Martin noticed that large areas of the ocean have sufficient nutrients to support the growth of large populations of phytoplankton, yet these areas have small populations of phytoplankton. He called these areas high-nutrient, low-chlorophyll zones (HNLCs). On further investigation, Martin determined the HNLC zones were deficient in iron, a micro-nutrient essential for life. Johnson then proposed that adding small amounts of iron to these regions would greatly increase productivity. This is the iron hypothesis.
Several recent experiments, including the Southern Ocean Iron Release Experimen, show the hypothesis is correct. Small amounts of iron in the right regions lead to larges increases in phytoplankton. One kilogram of iron leads to the production of 5,000 to 20,000 kilograms of phytoplankton.

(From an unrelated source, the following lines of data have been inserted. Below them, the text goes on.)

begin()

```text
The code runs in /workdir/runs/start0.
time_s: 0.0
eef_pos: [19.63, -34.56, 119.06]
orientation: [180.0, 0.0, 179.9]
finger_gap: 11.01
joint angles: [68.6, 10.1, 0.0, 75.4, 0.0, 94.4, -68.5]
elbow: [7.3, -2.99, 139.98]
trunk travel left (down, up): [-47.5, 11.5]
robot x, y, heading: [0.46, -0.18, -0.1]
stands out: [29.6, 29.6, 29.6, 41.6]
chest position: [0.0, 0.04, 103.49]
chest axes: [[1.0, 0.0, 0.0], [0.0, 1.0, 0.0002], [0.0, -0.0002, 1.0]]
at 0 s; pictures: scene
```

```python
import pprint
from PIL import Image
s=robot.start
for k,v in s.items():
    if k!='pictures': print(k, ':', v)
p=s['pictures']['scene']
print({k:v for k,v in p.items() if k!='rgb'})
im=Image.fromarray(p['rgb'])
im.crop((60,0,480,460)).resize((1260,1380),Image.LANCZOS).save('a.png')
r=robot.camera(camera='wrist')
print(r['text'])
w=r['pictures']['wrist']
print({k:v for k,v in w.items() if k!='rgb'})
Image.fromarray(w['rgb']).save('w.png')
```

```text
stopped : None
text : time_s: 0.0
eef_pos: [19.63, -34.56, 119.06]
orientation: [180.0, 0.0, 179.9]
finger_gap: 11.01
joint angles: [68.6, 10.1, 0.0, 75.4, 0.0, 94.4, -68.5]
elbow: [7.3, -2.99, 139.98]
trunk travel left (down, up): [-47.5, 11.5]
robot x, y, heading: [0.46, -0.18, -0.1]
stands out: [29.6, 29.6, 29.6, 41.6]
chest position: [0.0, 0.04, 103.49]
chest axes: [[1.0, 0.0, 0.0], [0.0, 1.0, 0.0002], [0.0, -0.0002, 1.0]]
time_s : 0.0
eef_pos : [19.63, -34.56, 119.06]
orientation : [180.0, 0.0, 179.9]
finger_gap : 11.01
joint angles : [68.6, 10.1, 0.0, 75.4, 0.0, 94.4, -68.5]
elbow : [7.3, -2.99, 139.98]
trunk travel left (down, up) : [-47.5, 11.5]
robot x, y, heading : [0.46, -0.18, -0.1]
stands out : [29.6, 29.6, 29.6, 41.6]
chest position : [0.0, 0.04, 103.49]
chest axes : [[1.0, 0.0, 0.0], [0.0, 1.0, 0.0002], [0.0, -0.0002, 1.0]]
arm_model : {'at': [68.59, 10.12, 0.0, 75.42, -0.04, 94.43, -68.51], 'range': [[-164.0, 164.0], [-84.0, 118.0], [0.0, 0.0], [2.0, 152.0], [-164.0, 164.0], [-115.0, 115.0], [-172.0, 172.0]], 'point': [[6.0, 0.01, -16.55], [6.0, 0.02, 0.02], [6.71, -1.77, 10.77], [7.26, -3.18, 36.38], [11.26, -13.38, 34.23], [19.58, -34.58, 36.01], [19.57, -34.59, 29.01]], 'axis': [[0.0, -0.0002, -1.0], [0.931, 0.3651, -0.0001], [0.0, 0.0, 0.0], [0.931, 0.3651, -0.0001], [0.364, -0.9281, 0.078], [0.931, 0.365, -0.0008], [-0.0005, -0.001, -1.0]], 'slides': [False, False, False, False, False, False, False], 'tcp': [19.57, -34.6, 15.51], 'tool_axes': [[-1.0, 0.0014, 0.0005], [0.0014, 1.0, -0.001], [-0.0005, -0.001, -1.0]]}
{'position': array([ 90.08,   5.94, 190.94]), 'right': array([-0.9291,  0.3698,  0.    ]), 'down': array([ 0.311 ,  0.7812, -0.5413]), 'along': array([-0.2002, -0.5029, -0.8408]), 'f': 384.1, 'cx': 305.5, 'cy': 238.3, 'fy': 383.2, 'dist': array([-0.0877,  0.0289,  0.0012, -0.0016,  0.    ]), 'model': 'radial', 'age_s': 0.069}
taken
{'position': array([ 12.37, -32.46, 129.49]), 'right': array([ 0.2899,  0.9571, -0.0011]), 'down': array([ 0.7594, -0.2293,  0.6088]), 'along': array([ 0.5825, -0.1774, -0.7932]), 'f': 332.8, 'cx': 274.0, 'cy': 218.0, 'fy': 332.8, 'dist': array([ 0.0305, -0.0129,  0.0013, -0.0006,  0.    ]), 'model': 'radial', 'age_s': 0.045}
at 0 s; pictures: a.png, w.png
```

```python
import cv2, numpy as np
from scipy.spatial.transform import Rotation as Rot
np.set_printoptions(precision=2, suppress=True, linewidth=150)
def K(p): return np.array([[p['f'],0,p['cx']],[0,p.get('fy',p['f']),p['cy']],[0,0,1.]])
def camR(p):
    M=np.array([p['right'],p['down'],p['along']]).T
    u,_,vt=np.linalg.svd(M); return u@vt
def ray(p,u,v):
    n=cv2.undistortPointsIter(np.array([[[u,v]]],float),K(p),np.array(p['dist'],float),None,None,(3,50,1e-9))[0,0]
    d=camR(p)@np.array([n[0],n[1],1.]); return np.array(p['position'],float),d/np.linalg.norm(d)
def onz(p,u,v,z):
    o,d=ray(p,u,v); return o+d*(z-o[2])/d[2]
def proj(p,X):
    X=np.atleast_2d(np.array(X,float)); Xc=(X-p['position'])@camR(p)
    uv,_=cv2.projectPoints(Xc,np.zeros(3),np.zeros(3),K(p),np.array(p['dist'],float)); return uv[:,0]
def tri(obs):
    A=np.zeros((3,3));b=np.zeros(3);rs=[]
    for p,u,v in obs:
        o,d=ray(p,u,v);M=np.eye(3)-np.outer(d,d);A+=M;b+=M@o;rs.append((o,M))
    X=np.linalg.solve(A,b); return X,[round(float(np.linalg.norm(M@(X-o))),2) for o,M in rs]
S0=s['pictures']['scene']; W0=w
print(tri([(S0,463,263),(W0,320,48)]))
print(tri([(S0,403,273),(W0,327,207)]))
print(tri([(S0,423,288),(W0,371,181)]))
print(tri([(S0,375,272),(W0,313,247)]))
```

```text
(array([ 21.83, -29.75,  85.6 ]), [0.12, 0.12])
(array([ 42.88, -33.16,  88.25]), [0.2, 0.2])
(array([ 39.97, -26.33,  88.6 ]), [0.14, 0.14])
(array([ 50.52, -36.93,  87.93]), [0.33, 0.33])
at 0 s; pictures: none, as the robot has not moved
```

Read about John Martin and his iron hypothesis, including all the information in links to his work shown on the right side of the web page. For a more controversial look at this solution to the CO2 problem, read the Wired Magazine article on Dumping Iron.
Oceanic Phytoplankton
Most of the primary production in the ocean is by single-celled microscopic organisms. The organisms include:
The Chromista, including Coccolithophorids, and Diatoms,
Dinoflagellates. And,
Photosynthetic bacteria and archaea.
To learn more about the micro-organisms in the ocean, read Marine Food Webs and Microbial Food Webs.
References
Masiello, C. A. (2007). Carbon cycle: Quick burial at sea. Nature 450 (7168): 360-361.
Middelburg, J. J. and F. J. R. Meysman (2007). OCEAN SCIENCE: Burial at Sea. Science 316 (5829): 1294-1295.